46. Second, whilst the national court has not yet made findings of fact as to whether, and, if so, to what extent, Immofinanz supplied misleading information that led Mr Hirmann to make a share purchase that he might otherwise not have made, certain facts are not in dispute. Mr Hirmann purchased a number of shares, on a specific date, for a specific price. Those shares were purchased on the secondary market, through a broker (Aviso Zeta). The share price was paid in full. However, the purchase had nothing to do with an increase in the subscribed capital of Immofinanz. It was a perfectly ordinary shares transaction, such as happens day in, day out on the stock market.
47. Third, it is important not only to draw a distinction between civil and administrative sanctions, on the one hand, and criminal sanctions, on the other hand; but to consider what is really being sought in the national proceedings that have given rise to the present request for a preliminary ruling. In those proceedings, Mr Hirmann seeks to be put back in the position that he would have been in had he not purchased the shares: to undo the transaction and get his money back, plus interest from the date of purchase (7 January 2005) to the date of judgment by the national court. One might initially wonder whether such a claim is really to be characterised as a claim seeking to impose a ‘sanction’ at all – it seems more like a claim for restitution or a claim that the company should be held liable in civil law for its breach. However, to the extent that the success or failure of that claim depends on whether there was a duty to supply correct information to a potential shareholder and whether that duty was breached, one can perhaps say that the civil sanction for the breach (if one is shown to have occurred) specified here by national law is that the company is under an obligation to undo the transaction and effect restitution of the purchase price. If there were no such obligation, there would be no sanction for the breach of duty (still less a sanction that was ‘effective, proportionate and dissuasive’).
48. Finally, there are issues related to timing that need to be borne in mind.

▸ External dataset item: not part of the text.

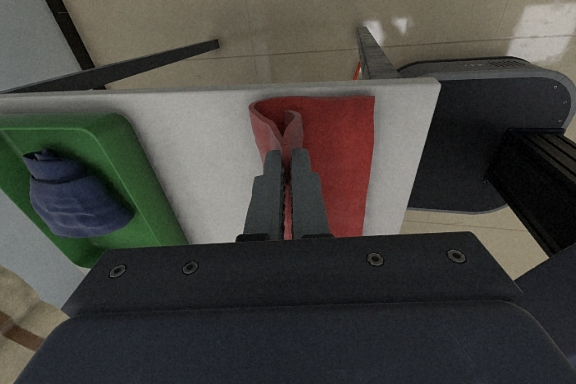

49. Mr Hirmann purchased his shares on 7 January 2005. If and to the extent that he did so on the basis of misleading information supplied by Immofinanz, that was the date at which the breach of duty occurred. At that date, the deadlines for transposing the Second Company Law Directive (1 January 1994) (25) and the Market Abuse Directive (12 October 2004) had both passed. The relevant date for considering the remedy that should be available to him is not that date, however, but 15 August 2011, the date at which he brought proceedings before the national court seeking to undo the share transaction. By that stage, the deadlines for transposing the Prospectus Directive (1 July 2005), the Transparency Requirements Directive (20 January 2007) and the Safeguards Directive (a codification – the last deadline for transposition shown in Annex I, Part B is 1 January 2007) had all also expired.
50. Against that background, I turn to consider the various questions referred by the national court.
Assessment
Questions 1, 2 and 3
51. The national court’s first three questions are concerned with different facets of whether the Second Company Law Directive precluded undoing a share transaction where a company had breached its obligations to supply information to prospective investors. I shall therefore consider them together. Essentially, the referring court asks whether Articles 12, 15, 16, 18 19, and/or 42 of the Second Company Law Directive precluded national legislation implementing the Shareholder Protection Directives which provided that, where a public limited liability company breached its obligations, it was liable as issuer to an investor and was required to refund the purchase price and redeem the shares. Further, the national court asks whether it was contrary to the Second Company Law Directive for a public limited liability company to be required to meet such a liability even if to do so required use of its net assets (subscribed capital plus reserves) and/or might render the company insolvent.
52. The national court’s underlying concern appears essentially to be that, in some way, the steps taken by Austria to implement ‘other’ EU measures – notably, the Shareholder Protection Directives – may be ones that the EU legislator did not envisage; and that (inadvertently) Austria has thus created a situation in which the remedy prescribed for breach of rights conferred by one or more of those directives is one that falls foul of the Second Company Law Directive. In order to be of the greatest assistance to the national court, I shall therefore adopt a somewhat unorthodox approach in analysing the first three questions. I shall look first at what those three directives do (and, more importantly, do not) say about how they are to be implemented, drawing attention to the margin of appreciation left by the EU legislator to the Member States. I shall then turn to the Second Company Law Directive and examine the (numerous) provisions of that directive identified by the referring court, asking whether any of those provisions nevertheless preclude a national rule such as that at issue in the main proceedings.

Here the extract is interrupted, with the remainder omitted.